Lake in British Columbia, Canada

Mabel Lake is a lake located in southern Interior British Columbia, Canada, that is fed by and drained by the Shuswap River. It is located southeast of Shuswap Lake, northeast of Okanagan Lake, and west of the Monashee Mountains, and is popular for camping and fishing. The area around the lake is mountainous and sparsely populated.

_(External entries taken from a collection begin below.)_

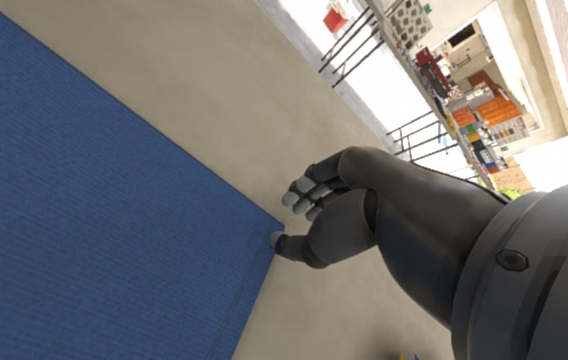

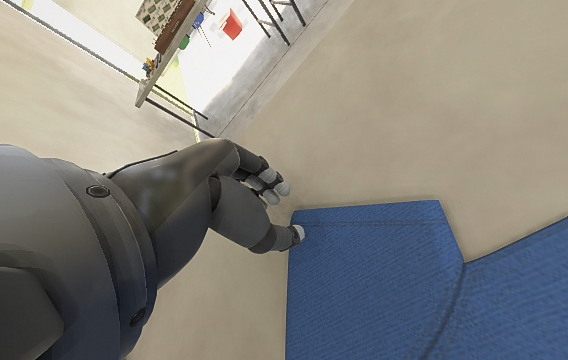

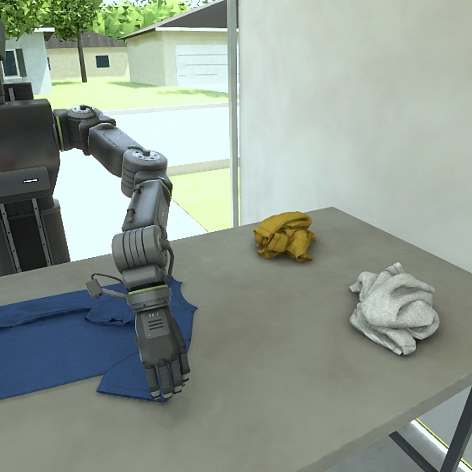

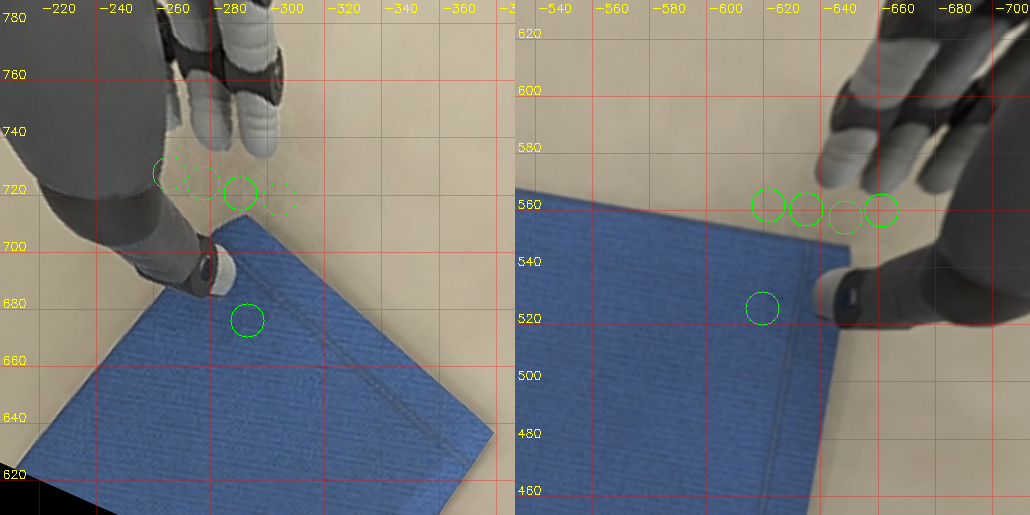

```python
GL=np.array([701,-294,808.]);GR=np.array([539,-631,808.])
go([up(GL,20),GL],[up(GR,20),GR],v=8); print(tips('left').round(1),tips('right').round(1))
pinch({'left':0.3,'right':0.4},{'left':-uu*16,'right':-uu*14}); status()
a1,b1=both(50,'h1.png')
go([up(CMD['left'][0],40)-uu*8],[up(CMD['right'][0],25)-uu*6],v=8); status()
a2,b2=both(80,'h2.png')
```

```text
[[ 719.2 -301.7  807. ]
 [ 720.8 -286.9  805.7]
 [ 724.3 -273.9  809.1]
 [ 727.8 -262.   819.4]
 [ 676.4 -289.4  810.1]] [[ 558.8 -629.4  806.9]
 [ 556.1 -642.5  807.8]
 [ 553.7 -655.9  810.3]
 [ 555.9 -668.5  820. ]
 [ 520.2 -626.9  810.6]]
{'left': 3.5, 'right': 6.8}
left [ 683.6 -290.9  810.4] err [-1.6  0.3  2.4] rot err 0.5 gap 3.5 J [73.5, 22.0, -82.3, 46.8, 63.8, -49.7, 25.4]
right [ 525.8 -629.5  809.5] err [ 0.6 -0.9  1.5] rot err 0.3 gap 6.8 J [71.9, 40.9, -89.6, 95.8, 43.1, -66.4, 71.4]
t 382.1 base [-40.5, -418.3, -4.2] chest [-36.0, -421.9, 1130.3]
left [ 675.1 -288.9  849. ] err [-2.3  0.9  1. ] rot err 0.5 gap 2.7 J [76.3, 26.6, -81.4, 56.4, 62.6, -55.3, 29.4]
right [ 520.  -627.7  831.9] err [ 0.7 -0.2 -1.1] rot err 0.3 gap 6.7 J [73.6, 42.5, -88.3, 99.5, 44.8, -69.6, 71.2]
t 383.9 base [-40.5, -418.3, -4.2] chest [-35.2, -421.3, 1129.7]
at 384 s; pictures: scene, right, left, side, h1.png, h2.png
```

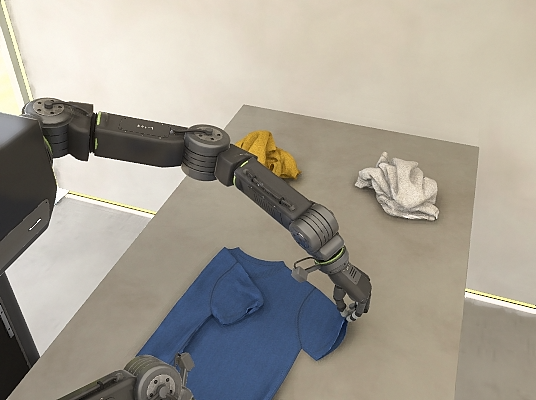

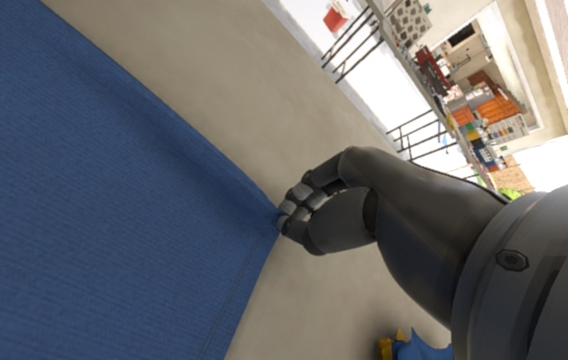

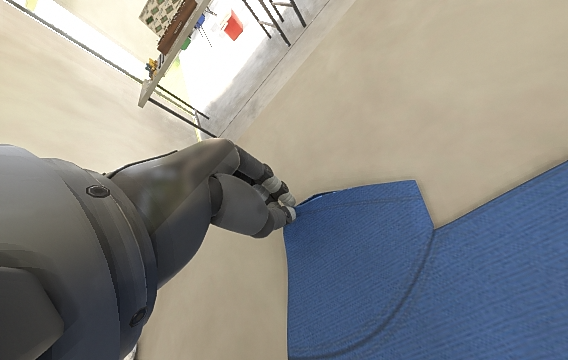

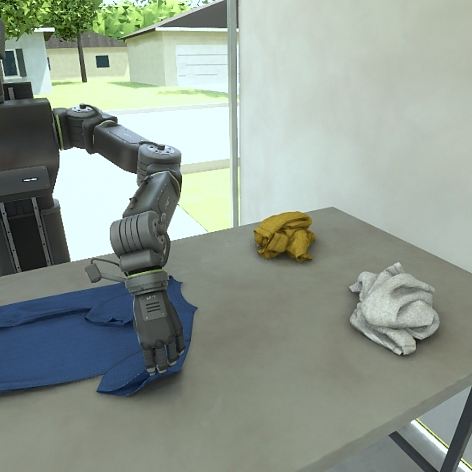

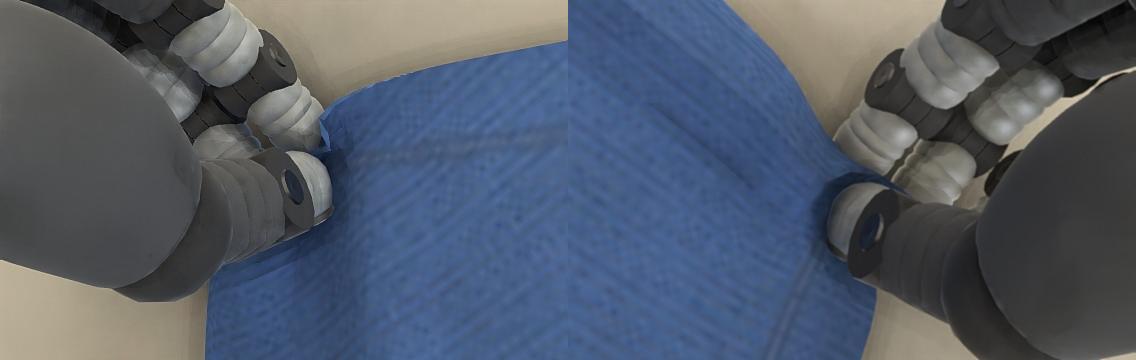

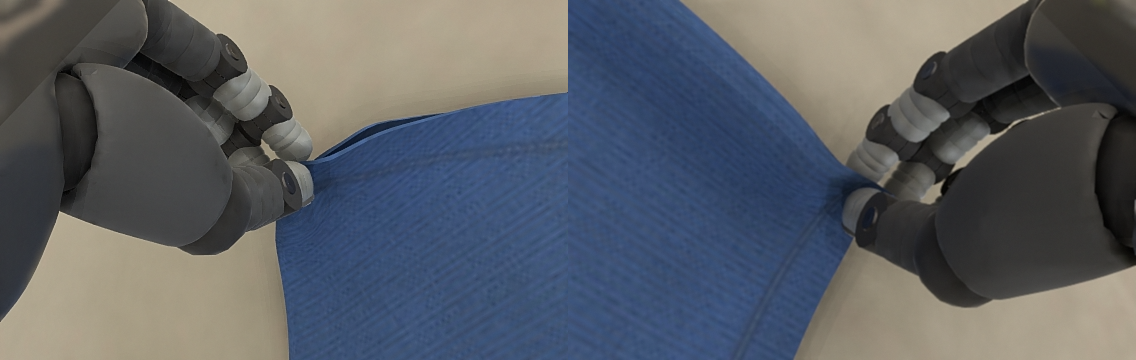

The lake is oriented roughly north to south, and is approximately 35 km long. The Shuswap River flows out of Sugar Lake into the southern end of Mabel Lake, and issues westward from the middle part of the lake into Mara Lake. Despite being part of the Shuswap Lake drainage basin, it is included in the North Okanagan municipal administrative region.

Mabel Lake Provincial Park is situated on the southeastern shore of the lake, about 35 kilometers from the village of Lumby on Lumby-Mabel Lake Road. The road is paved and passes by Shuswap Falls Recreation Area.

Skookumchuck Rapids Provincial Park is on the Shuswap River immediately to the west. The main access road is the Enderby-Mabel Lake Road which runs east from Enderby. The nearest town at the north outlet of the lake is Kingfisher.

The lake has many types of fish, the most popular being salmon and rainbow trout.